Formula 1 (LOS 36.a) # of contracts = (Bt-Bp)/Bf x Vp/(Pf x multiplier) Formula 2 (LOS 36.c) # of contracts = -(Vp x (1+Rf)^t) / (Pf x multiplier) Formula 2 is described as offsetting an equity position with equity futures (assumes that the portfolio beta is equal to the futures beta) to earn the risk-free rate over a time period. But formula 1 should also earn the risk-free rate if beta is neutralized in the first component (portfolio with beta of zero should earn risk-free rate). But formula 1 lacks the (1+Rf)^t factor. In my mind, when paired up with an equity portfolio, the number of futures contracts determined by formula 1 should zero out the beta and earn the risk-free rate. What is the purpose of the (1+Rf)^t factor then? What am I missing?
part 2: you have a portfolio which you want to create synthetic cash out of.
This is explained in the book:
You might be wondering about the relationship between the number of futures contracts given here and the number of futures contracts required to adjust the port- folio beta to zero. Here we are selling a given number of futures contracts against stock to effectively convert the stock to a risk-free asset. Does that not mean that the portfolio would then have a beta of zero? In Section 3.2, we gave a different formula to reduce the portfolio beta to zero. These formulas do not appear to be the same. Would they give the same value of Nf? In the example here, we sell the precise number of futures to completely hedge the stock portfolio. The stock portfolio, however, has to be identi- cal to the index. It cannot have a different beta. The other formula, which reduces the beta to zero, is more general and can be used to eliminate the systematic risk on any portfolio. Note, however, that only systematic risk is eliminated. If the portfolio is not fully diversified, some risk will remain, but that risk is diversifiable, and the expected return on that portfolio would still be the risk-free rate. If we apply that formula to a portfolio that is identical to the index on which the futures is based, the two formulas are the same and the number of futures contracts to sell is the same in both cases.

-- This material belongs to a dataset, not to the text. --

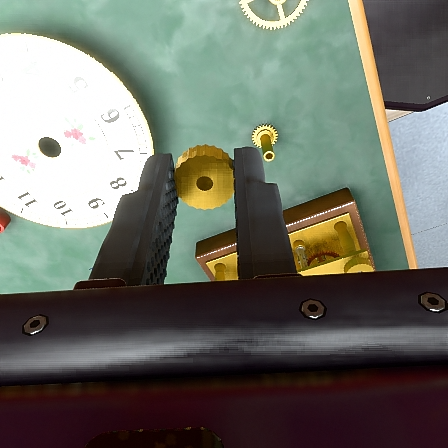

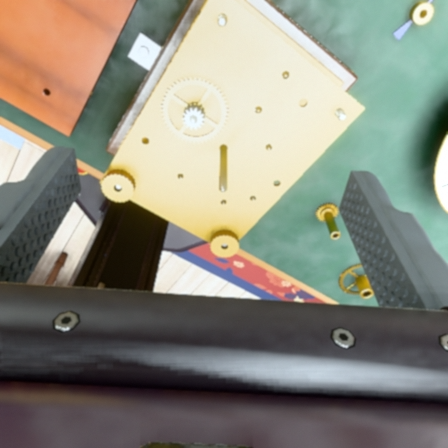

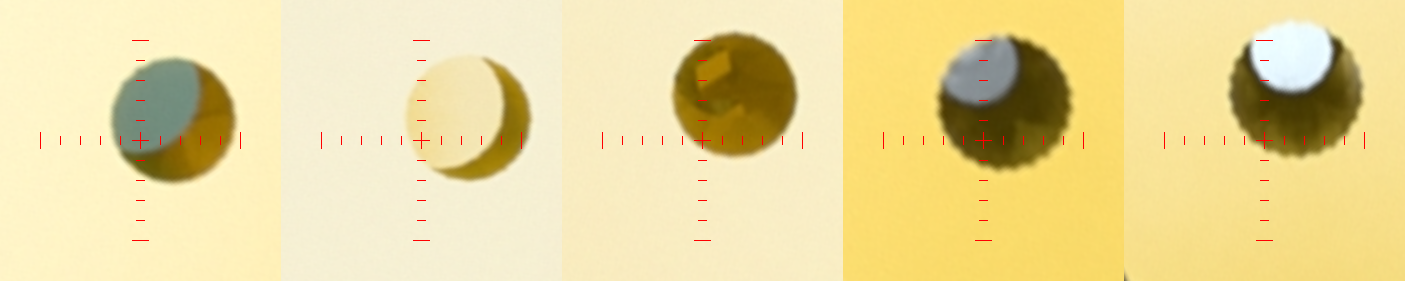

basically contracts*Pf*multiplier/(1+RF)^t = Vp , if the futures matches the portfolio very closely in terms of their beta.
now plug the above into formula 1 ( i.e. set Bt=0 and Bp=Bf and substitute Pf*multiplier with Vp*(1+RF^t)/contracts )
and you will get formula 2 .
Thanks guys. Per cpk123’s response, I set formula 1 equal to formula 2 and removed what was common between both.
Basically, when you set formula 1 = formula 2, you get the below simplified: Bp/Bf = (1+Rf)^t
Index futures and an index portfolio should have *very* similar betas, except for the fact that index futures represent a FUTURE VALUE price, whereas the index portfolio does not. So the ratio of return between the two (and hence, the Beta) should equal (1+Rf)^t.
Formula 1 glosses over this and formula 2 forces you to assume that the portfolio beta and index beta are identical, which would actually be difficult to find in reality.
That said, there’s no way CFAI goes into this level of depth on the exam. Just an indulgence on my part.
thanks ducati , that is good simplification.